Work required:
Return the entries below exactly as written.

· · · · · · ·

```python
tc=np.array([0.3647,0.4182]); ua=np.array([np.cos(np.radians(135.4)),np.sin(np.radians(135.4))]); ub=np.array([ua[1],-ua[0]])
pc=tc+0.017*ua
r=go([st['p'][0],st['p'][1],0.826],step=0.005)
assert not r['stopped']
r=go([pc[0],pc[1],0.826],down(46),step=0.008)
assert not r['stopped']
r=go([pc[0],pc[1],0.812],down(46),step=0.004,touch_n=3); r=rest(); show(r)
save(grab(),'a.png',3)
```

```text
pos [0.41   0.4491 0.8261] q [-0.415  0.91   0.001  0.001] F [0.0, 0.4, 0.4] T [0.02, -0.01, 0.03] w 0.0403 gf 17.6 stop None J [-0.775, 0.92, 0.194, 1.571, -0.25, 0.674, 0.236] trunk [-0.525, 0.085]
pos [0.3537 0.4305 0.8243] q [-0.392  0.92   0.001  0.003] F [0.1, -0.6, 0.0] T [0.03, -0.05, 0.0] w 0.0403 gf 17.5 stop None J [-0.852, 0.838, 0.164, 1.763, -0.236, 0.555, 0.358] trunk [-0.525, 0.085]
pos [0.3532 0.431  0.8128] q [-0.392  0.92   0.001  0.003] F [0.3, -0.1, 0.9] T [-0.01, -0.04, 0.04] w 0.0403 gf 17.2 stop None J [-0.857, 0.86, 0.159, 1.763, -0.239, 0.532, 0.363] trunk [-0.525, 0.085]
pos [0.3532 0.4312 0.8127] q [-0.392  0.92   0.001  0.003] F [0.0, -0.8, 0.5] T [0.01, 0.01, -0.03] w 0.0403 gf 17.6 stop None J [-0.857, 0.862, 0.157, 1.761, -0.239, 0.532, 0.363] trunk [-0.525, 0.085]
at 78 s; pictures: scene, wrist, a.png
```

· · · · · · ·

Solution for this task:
```python
tc=np.array([0.3647,0.4182]); ua=np.array([np.cos(np.radians(135.4)),np.sin(np.radians(135.4))]); ub=np.array([ua[1],-ua[0]])
pc=tc+0.017*ua
r=go([st['p'][0],st['p'][1],0.826],step=0.005)
assert not r['stopped']
r=go([pc[0],pc[1],0.826],down(46),step=0.008)
assert not r['stopped']
r=go([pc[0],pc[1],0.812],down(46),step=0.004,touch_n=3); r=rest(); show(r)
save(grab(),'a.png',3)
```

```text
pos [0.41   0.4491 0.8261] q [-0.415  0.91   0.001  0.001] F [0.0, 0.4, 0.4] T [0.02, -0.01, 0.03] w 0.0403 gf 17.6 stop None J [-0.775, 0.92, 0.194, 1.571, -0.25, 0.674, 0.236] trunk [-0.525, 0.085]
pos [0.3537 0.4305 0.8243] q [-0.392  0.92   0.001  0.003] F [0.1, -0.6, 0.0] T [0.03, -0.05, 0.0] w 0.0403 gf 17.5 stop None J [-0.852, 0.838, 0.164, 1.763, -0.236, 0.555, 0.358] trunk [-0.525, 0.085]
pos [0.3532 0.431  0.8128] q [-0.392  0.92   0.001  0.003] F [0.3, -0.1, 0.9] T [-0.01, -0.04, 0.04] w 0.0403 gf 17.2 stop None J [-0.857, 0.86, 0.159, 1.763, -0.239, 0.532, 0.363] trunk [-0.525, 0.085]
pos [0.3532 0.4312 0.8127] q [-0.392  0.92   0.001  0.003] F [0.0, -0.8, 0.5] T [0.01, 0.01, -0.03] w 0.0403 gf 17.6 stop None J [-0.857, 0.862, 0.157, 1.761, -0.239, 0.532, 0.363] trunk [-0.525, 0.085]
at 78 s; pictures: scene, wrist, a.png
```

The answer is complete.